Whereas someone who lives in a world of six billion other people, for many years, with many conflicting goals to aim for, just how they will grow up, whether they will be hapy, smart, homicidal or gay is something we find very hard to pin point. Well I do anyway.

one love smiley - rainbow




Experience and consciousness

Post 26

taliesin

"The first experiment involves patient GY, who has "blindsight" due to a car accident that damaged parts of his visual brain. This condition leaves him with the ability to locate a light or report the direction in which a bar is moving while denying having any visual experience; he insists that he is simply guessing. GY does not disappoint in this study: when asked to indicate the presence or absence of a faint, small grating on a computer screen, he does so correctly in 70 percent of all trials, far above chance (50 percent). Yet he fails to convert this superior performance into money when wagering; he places a high bet on only about half (48 percent) of his correct choices. When GY is consciously aware of the stimulus, he wagers high, much as you or I would. His wagering thus seems to mirror his conscious awareness of the stimulus (that is, his belief that he saw it) rather than his actual (unconscious) detection of the stimulus, suggesting that wagering may provide a means to measure awareness."

http://blog.sciam.com/index.php?cat=33

Plenty of other rather good food for thought at that site... smiley - winkeye


Experience and consciousness

Post 27

IctoanAWEWawi

Blindsight is fascinating, I have to admit.
The study of human psychology through trauma is a very interesting one (being purely objective and unemotional here) although it does have the downside in that damage is usually not clearcut or precise so area effects can be seen but it is difficult to extrapolate to the larger population.

There's also the situations where the brain hemispheres have been disconnected as a treatment for epilepsy and you get the situation where you can show one eye one image and the other nothing and ask the person to draw what they can see. The corresponding arm will draw the object but the person will say they can see nothing. Assuming that the side that can see is not the side that controls speech.

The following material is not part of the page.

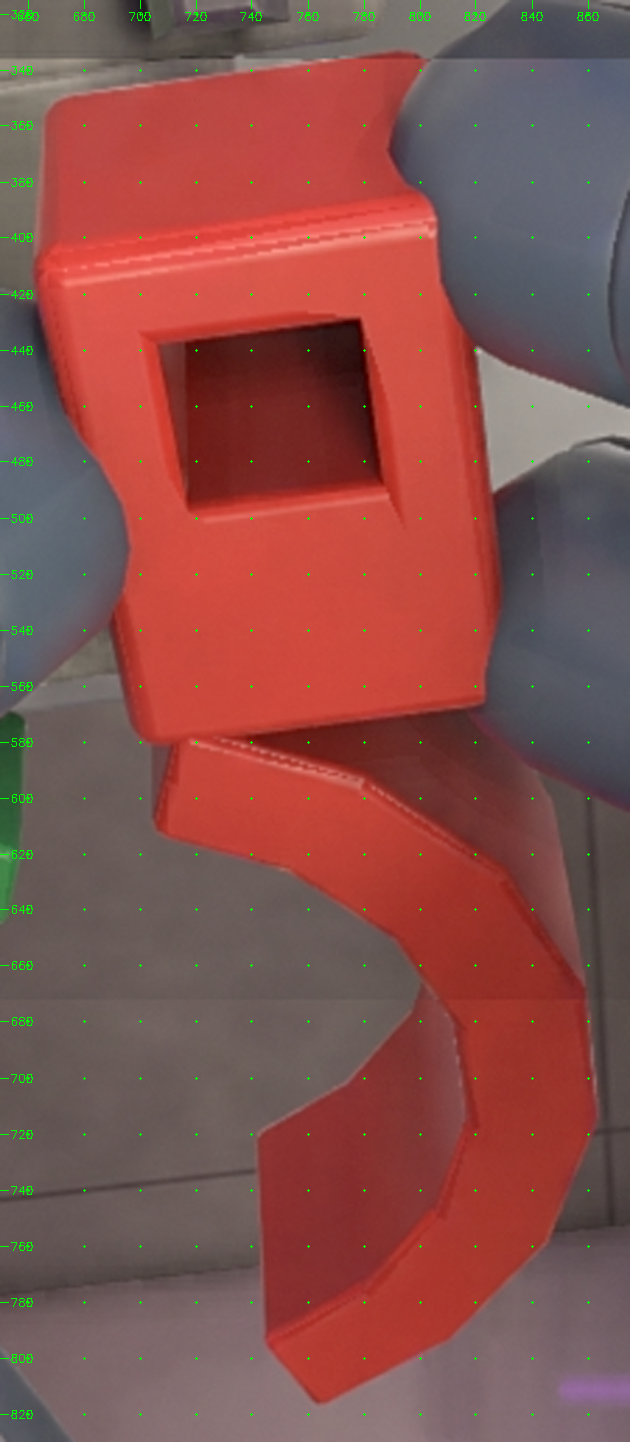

It's also fascinating from the point of view of personal identity and personality. Damage to the forebrain can result in serious personality changes (Phineas Gage being the famous example) which then draws in the question of how physical our personalities are.

There does seem to be a very strong link between who we are and what our brains are like. The idea then that our consciousness is an emergent property of our neural connections seems to be a logical (although unproven - and proving emergent properties is quite difficult!) step which then means that our abilities and personalities are all down to how our neurons are connected. Hence the question that started all this!

BTW - Nagels stuff is interesting but would by implication mean that someone who was congenitally blind, or deaf or whatever, would have an experience of the world, would be a different 'thing' to someone with those senses.